Tina: "50 years in Sweden is nothing, because there, things are built to stand for a century, to then be restored with love."
I wish that were so. Most Swedish town-centres were razed and rebuilt more completley in the 60s and 70s than central European town-centres ever were by WWII and the following rebuilding. And in the country-side most old buildings have no protection at all.
BTW, Martin, I should mention that I really like your blog!
Many thanks, David, warms my heart!
As for the preservation of Medieval churches, the prehistorian in my heart wants to see them all torn down so we can get at the rune stones and picture stones hiddeen in their walls and the Viking Period wooden church foundations beneath them. (-;
Hi again. David, yes, I realize that a lot of buildings were demolished over the past 50 or so years, but that wasn't really the point. The point was that here, things are built with the idea that they will be torn down soon. I don't remember that being the mindset in the old country. And I think that it's in urban areas that buildings have to be torn down to make room for new stuff because there are more people now than when the original buildings were put there. Here, they're just ripped down for no reason, urban or rural, population or no population, just because that's how it's done. There's nothing wrong with that, either, it works for this culture and this climate, but what I was getting at was the totally different mindset.

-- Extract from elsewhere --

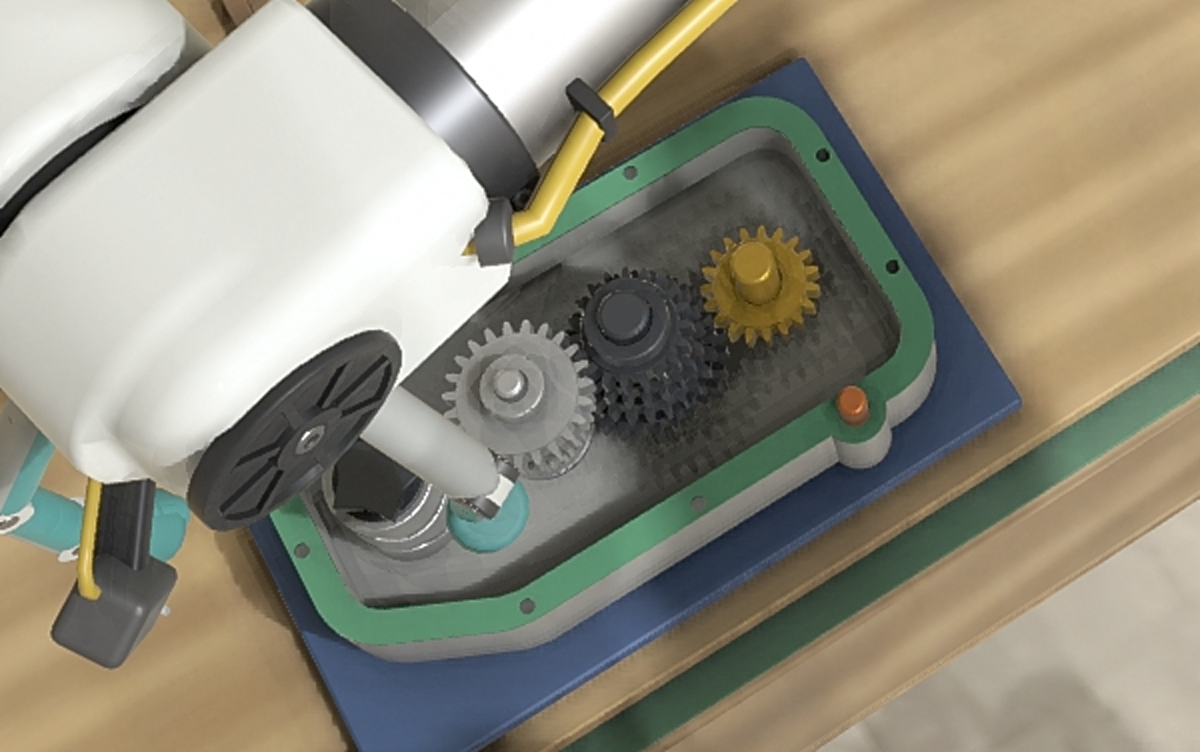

Martin,I agree with your Blut und Boden reply, obviously. All I can say to that is "what do you expect of a country where my vote counts as one, but if I spoke Quebequois, it'd be worth more?" We're still paying back the debt of "driving out the French - sort of" just as much as we're paying for the First Nations abuse. The difference is that the sqeaky wheel gets the grease, and the Quebecers squeak more and so have gained more political power("we" gave it to them). We have to placate them first, before we bother raising an eyebrow at ALL the aboriginal kids in one village killing themselves all at once by way of sniffing glue while their parents were too drunk to notice... When we've fixed that, then we might get a chance to look at archaeology, is the thinking. I sort of think that if we could look at the archaeology now, then maybe that would help towards restoring "their" feeling of worth. They are still embarrassed to say that they are native. I think that's as good a startingpoint as any in opening up a dialogue so that we can get on with being a country. I truly am looking forwards to the day when there is no "we" and "them", but just "us" and our Canadian ancestors, all of whom are worth as much to archaeology - and society - as the other guy. -T
Ouch. And Canada's the sane North American country. (-;
I don't think archaeology will do much for the reservation sitters' sense of self-worth, though. I believe that archaeology should never be used for identity-political purposes at all. What disadvantaged groups need is education and jobs, not data on how people who may or may not count among their ancestors lived centuries and millennia ago.